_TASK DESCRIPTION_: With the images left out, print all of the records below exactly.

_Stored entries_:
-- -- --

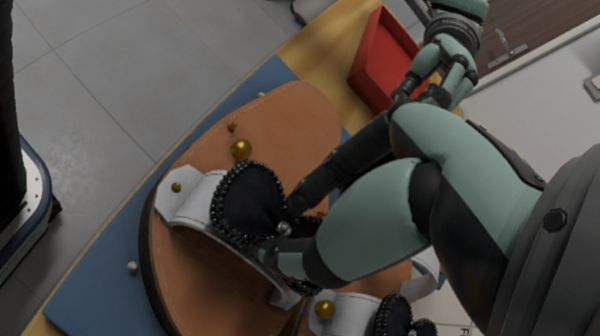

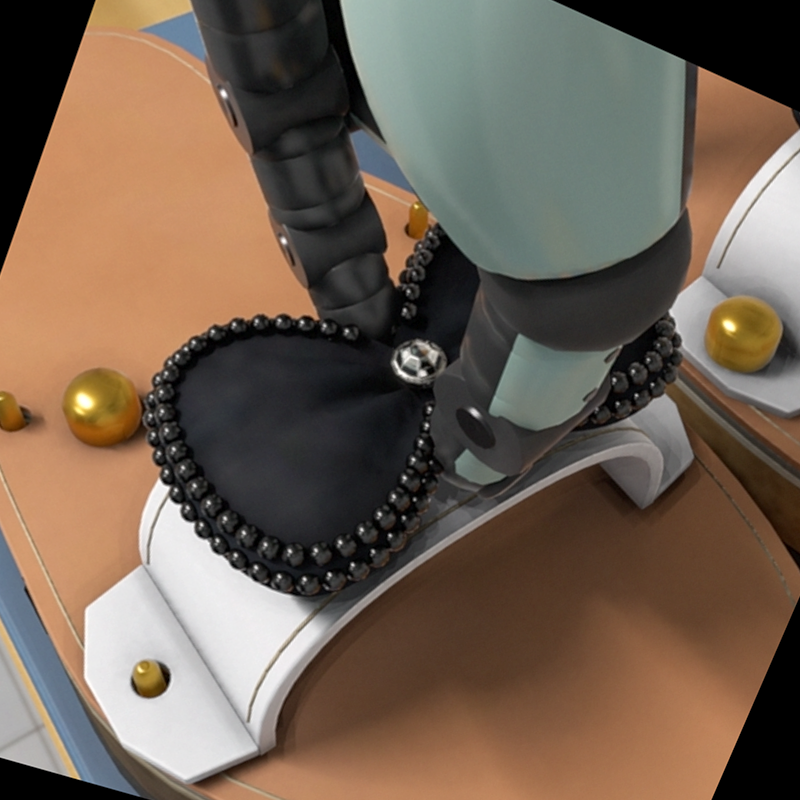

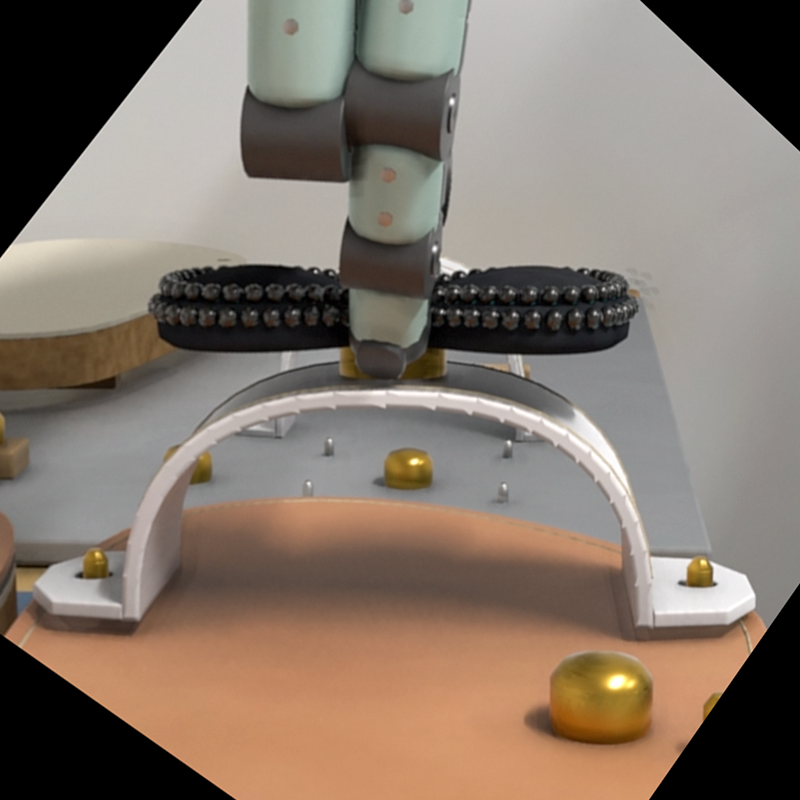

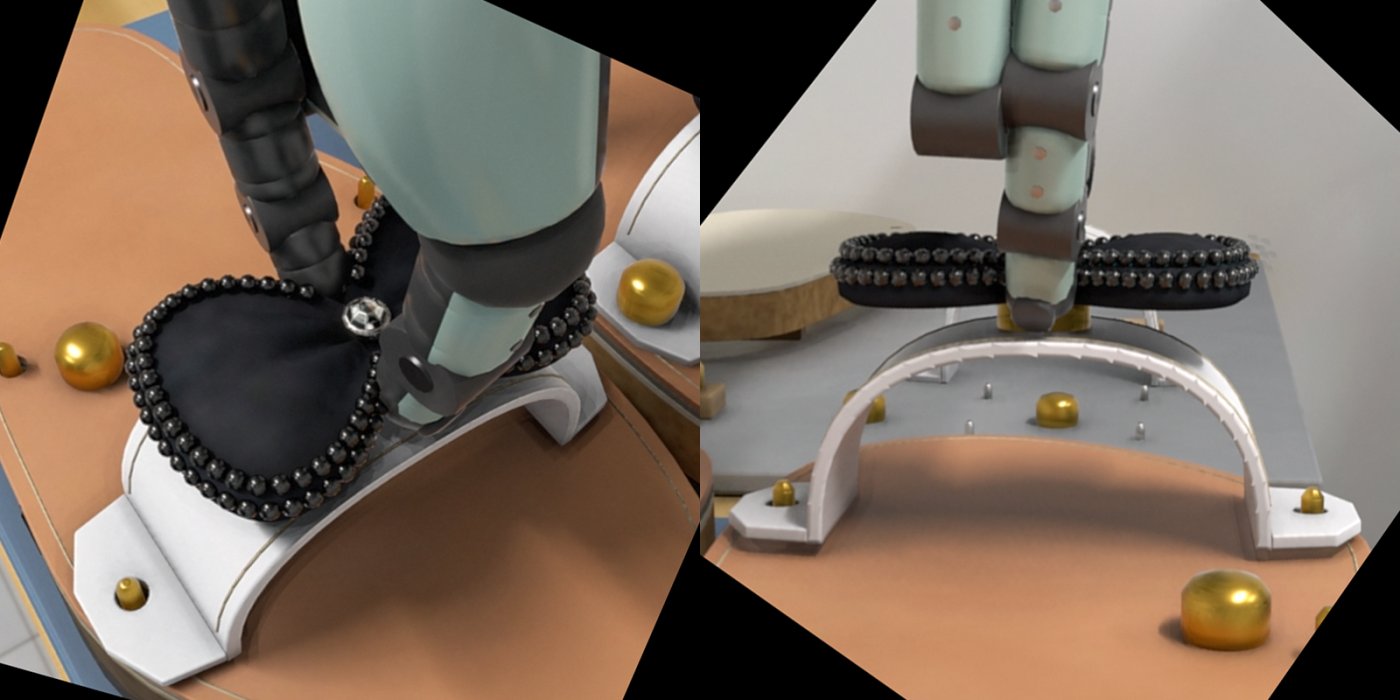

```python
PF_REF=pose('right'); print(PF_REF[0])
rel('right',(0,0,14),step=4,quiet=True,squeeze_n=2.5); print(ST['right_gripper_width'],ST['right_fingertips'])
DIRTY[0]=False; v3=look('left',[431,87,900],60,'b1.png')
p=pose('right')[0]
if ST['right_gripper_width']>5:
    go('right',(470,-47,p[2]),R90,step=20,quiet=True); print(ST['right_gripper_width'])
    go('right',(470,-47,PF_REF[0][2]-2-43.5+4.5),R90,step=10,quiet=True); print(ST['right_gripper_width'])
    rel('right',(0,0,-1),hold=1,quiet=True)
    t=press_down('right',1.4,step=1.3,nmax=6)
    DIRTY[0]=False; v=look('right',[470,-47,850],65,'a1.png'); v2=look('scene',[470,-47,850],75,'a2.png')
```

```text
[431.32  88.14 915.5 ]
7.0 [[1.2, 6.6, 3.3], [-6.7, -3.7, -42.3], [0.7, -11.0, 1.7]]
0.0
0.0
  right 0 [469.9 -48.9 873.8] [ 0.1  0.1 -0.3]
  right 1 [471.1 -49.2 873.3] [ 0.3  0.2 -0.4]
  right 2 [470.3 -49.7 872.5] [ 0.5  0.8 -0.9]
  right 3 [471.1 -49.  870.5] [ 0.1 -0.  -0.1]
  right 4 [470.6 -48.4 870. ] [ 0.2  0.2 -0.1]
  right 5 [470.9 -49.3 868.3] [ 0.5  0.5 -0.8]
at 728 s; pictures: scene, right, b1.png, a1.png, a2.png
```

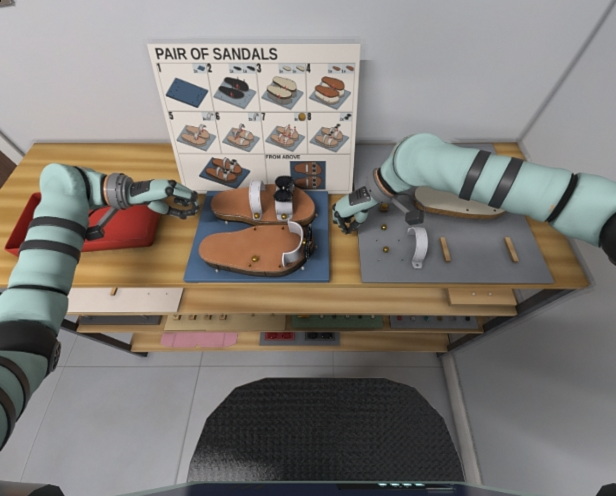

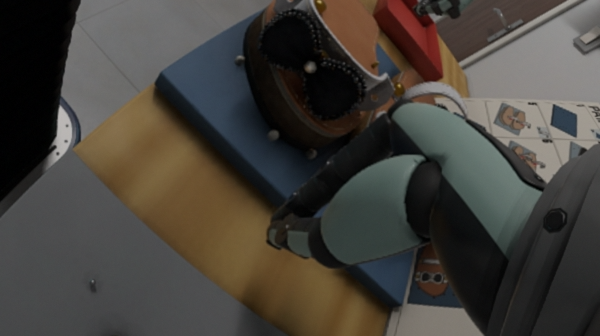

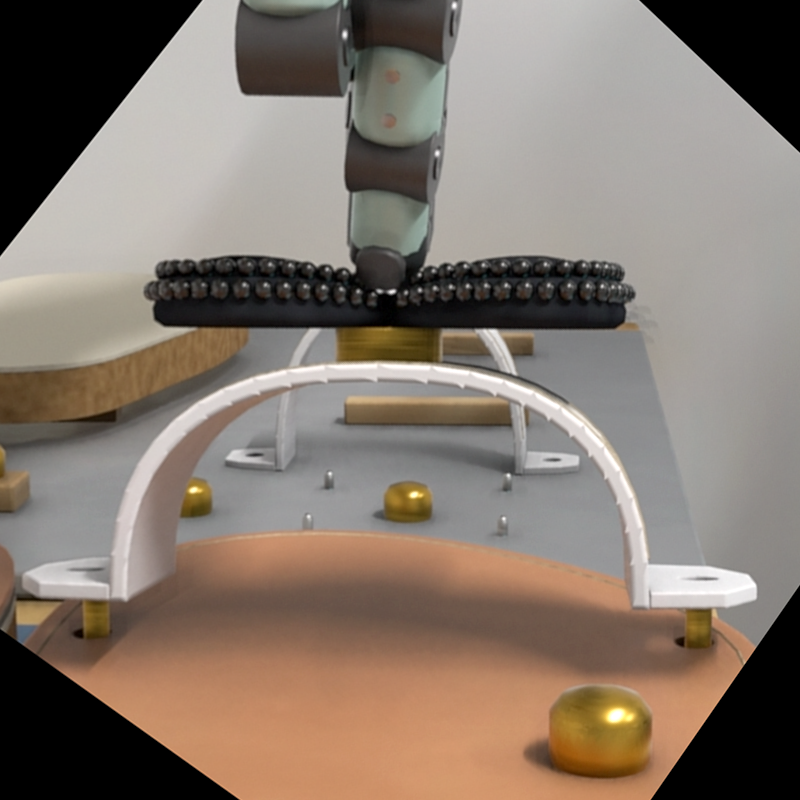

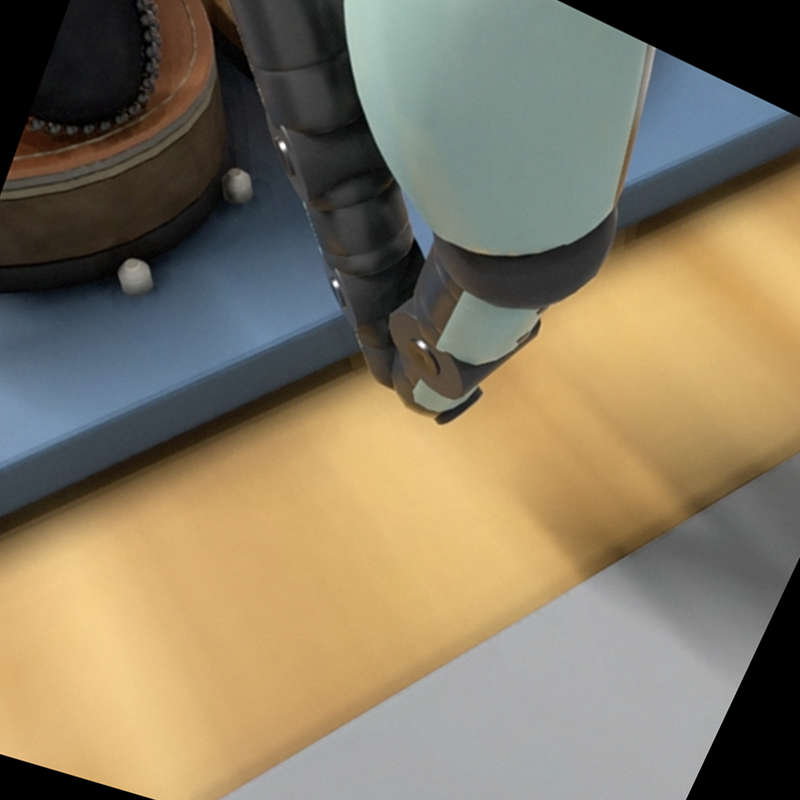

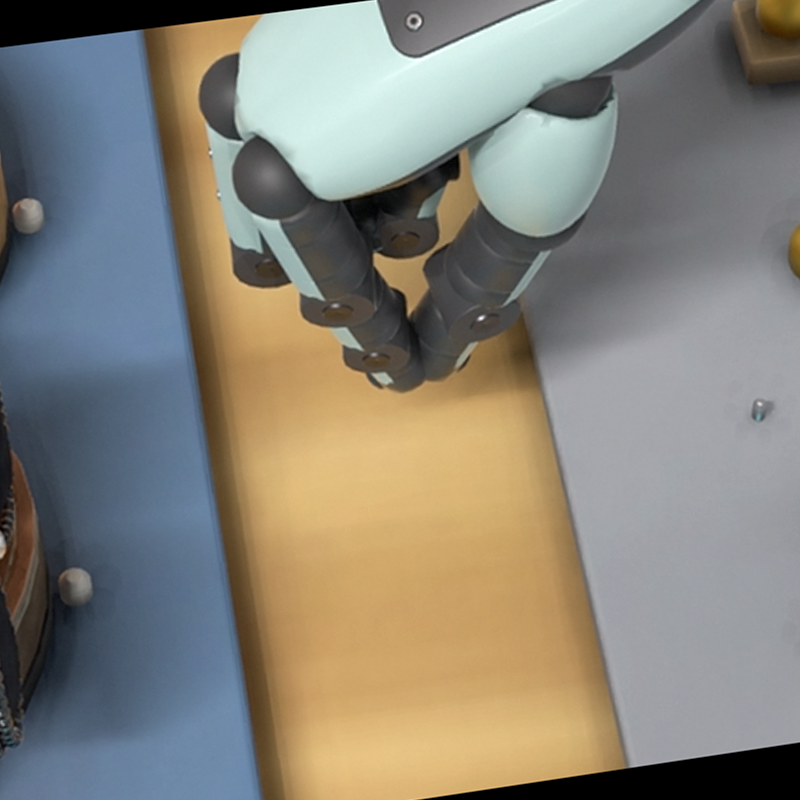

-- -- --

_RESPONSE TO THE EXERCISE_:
```python
PF_REF=pose('right'); print(PF_REF[0])
rel('right',(0,0,14),step=4,quiet=True,squeeze_n=2.5); print(ST['right_gripper_width'],ST['right_fingertips'])
DIRTY[0]=False; v3=look('left',[431,87,900],60,'b1.png')
p=pose('right')[0]
if ST['right_gripper_width']>5:
    go('right',(470,-47,p[2]),R90,step=20,quiet=True); print(ST['right_gripper_width'])
    go('right',(470,-47,PF_REF[0][2]-2-43.5+4.5),R90,step=10,quiet=True); print(ST['right_gripper_width'])
    rel('right',(0,0,-1),hold=1,quiet=True)
    t=press_down('right',1.4,step=1.3,nmax=6)
    DIRTY[0]=False; v=look('right',[470,-47,850],65,'a1.png'); v2=look('scene',[470,-47,850],75,'a2.png')
```

```text
[431.32  88.14 915.5 ]
7.0 [[1.2, 6.6, 3.3], [-6.7, -3.7, -42.3], [0.7, -11.0, 1.7]]
0.0
0.0
  right 0 [469.9 -48.9 873.8] [ 0.1  0.1 -0.3]
  right 1 [471.1 -49.2 873.3] [ 0.3  0.2 -0.4]
  right 2 [470.3 -49.7 872.5] [ 0.5  0.8 -0.9]
  right 3 [471.1 -49.  870.5] [ 0.1 -0.  -0.1]
  right 4 [470.6 -48.4 870. ] [ 0.2  0.2 -0.1]
  right 5 [470.9 -49.3 868.3] [ 0.5  0.5 -0.8]
at 728 s; pictures: scene, right, b1.png, a1.png, a2.png
```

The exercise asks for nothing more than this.